If Saturday mornings find you in or near the Plateau-Mont-Royal district of Montreal, then you are an easy walk to a cozy, informal little shul that would love to see you.

Its home, at the corner of Clark and Bagg Streets since 1921, is Quebec’s oldest living synagogue building. It is recognized as a heritage site by Quebec’s Minister of Culture, by the City of Montreal, and, informally, by the many dozens of visitors drawn every year to its doors by guide books, internet sites, school programmes and religious organizations. Outside, the building is a plain brick box, albeit with a pretty canopy over the front door, and a garden in front that lifts the heart. Inside, the place is a jewel, lovingly cared for and completely original in every way save for the basement, which was renovated in 1998 with generous help from the Government of Quebec.

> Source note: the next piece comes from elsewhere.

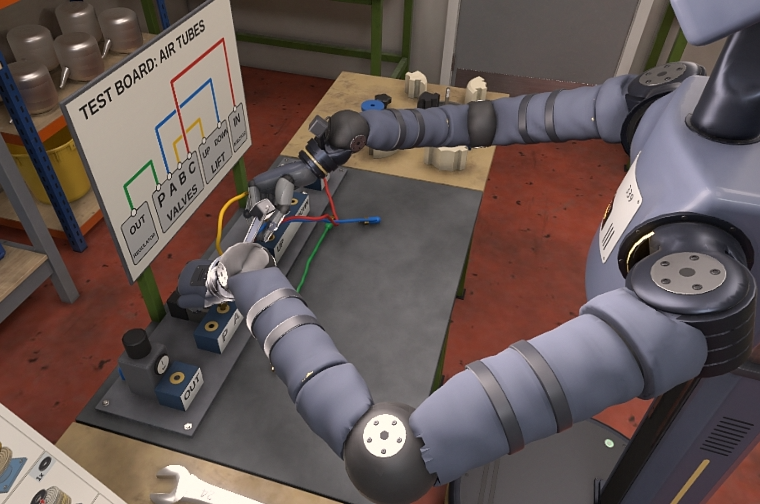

The sole survivor among the two dozen or so synagogues that sixty years ago dotted its immediate neighbourhood, the shul at one and the same time is a relic of a vanished past and a living, breathing, flourishing religious community.

The shul is orthodox. Services are held every shabbos and yom tov — mornings only, from 9:00AM, except for Kol Nidrei and the evening Megila-reading on Purim. There are kiddushes on shabbos and yom tov, seudot at Purim and Hannukah, and a seder at Pesach.

Kiddushes, seudot, seders and High Holiday seats are all free of charge.